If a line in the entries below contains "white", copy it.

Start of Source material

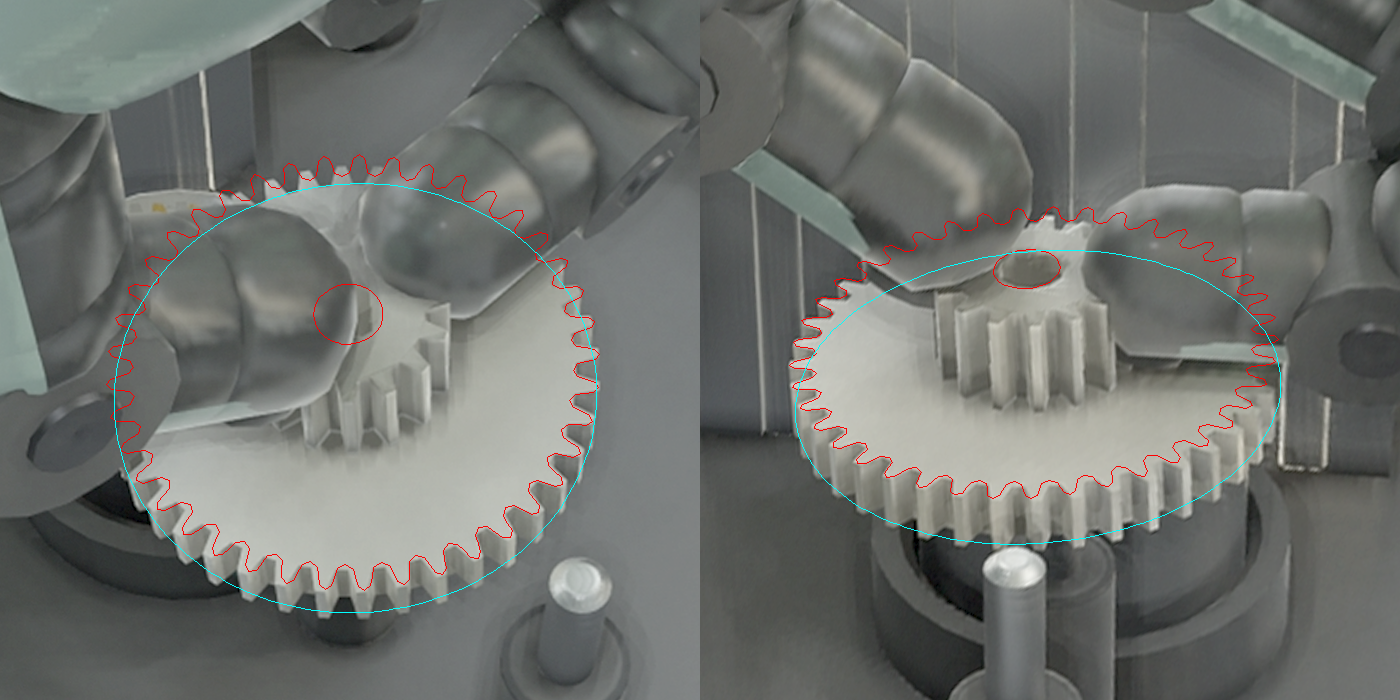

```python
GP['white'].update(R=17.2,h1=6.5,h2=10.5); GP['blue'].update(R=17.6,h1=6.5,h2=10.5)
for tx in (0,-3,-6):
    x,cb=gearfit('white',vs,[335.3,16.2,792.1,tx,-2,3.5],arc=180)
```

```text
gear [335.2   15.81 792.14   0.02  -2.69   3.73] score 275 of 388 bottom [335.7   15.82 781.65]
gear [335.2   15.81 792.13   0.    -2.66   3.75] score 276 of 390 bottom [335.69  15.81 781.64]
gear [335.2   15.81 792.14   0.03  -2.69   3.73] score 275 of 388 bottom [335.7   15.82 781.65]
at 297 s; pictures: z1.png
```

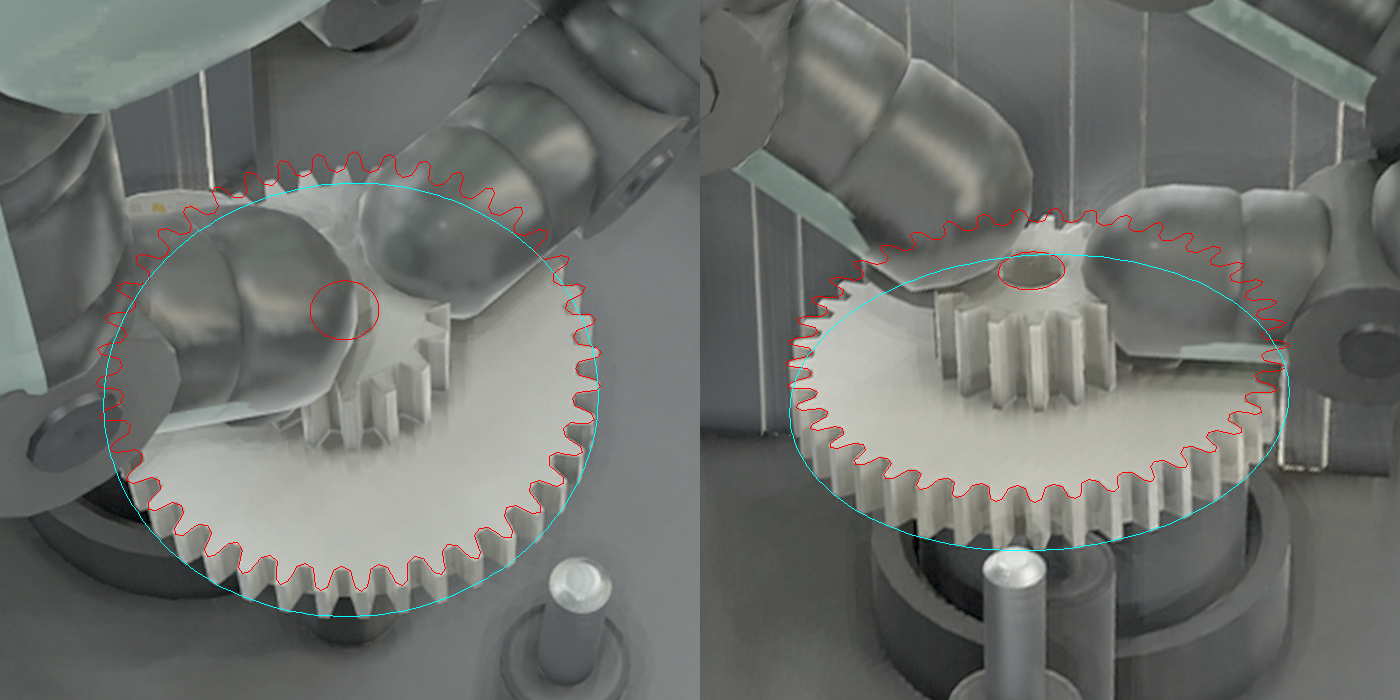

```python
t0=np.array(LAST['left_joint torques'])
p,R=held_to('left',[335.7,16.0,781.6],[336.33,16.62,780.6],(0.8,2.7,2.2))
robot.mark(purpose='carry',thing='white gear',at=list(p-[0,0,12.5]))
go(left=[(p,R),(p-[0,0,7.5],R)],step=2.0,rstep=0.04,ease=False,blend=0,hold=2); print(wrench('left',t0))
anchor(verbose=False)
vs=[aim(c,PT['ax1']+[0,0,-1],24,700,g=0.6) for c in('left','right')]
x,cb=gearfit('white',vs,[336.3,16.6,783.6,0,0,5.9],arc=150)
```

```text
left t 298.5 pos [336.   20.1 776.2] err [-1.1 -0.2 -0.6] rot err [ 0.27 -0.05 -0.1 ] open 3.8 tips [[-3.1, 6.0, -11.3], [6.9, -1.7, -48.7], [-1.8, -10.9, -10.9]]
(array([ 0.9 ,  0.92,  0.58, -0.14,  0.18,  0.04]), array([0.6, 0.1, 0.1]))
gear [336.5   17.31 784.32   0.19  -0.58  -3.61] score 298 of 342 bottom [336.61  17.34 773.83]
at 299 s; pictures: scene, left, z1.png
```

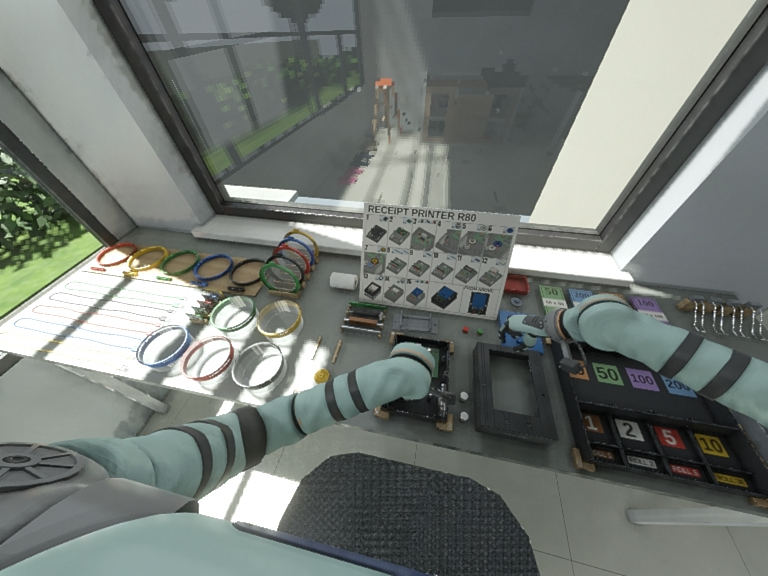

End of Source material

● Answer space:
GP['white'].update(R=17.2,h1=6.5,h2=10.5); GP['blue'].update(R=17.6,h1=6.5,h2=10.5)
    x,cb=gearfit('white',vs,[335.3,16.2,792.1,tx,-2,3.5],arc=180)
robot.mark(purpose='carry',thing='white gear',at=list(p-[0,0,12.5]))
x,cb=gearfit('white',vs,[336.3,16.6,783.6,0,0,5.9],arc=150)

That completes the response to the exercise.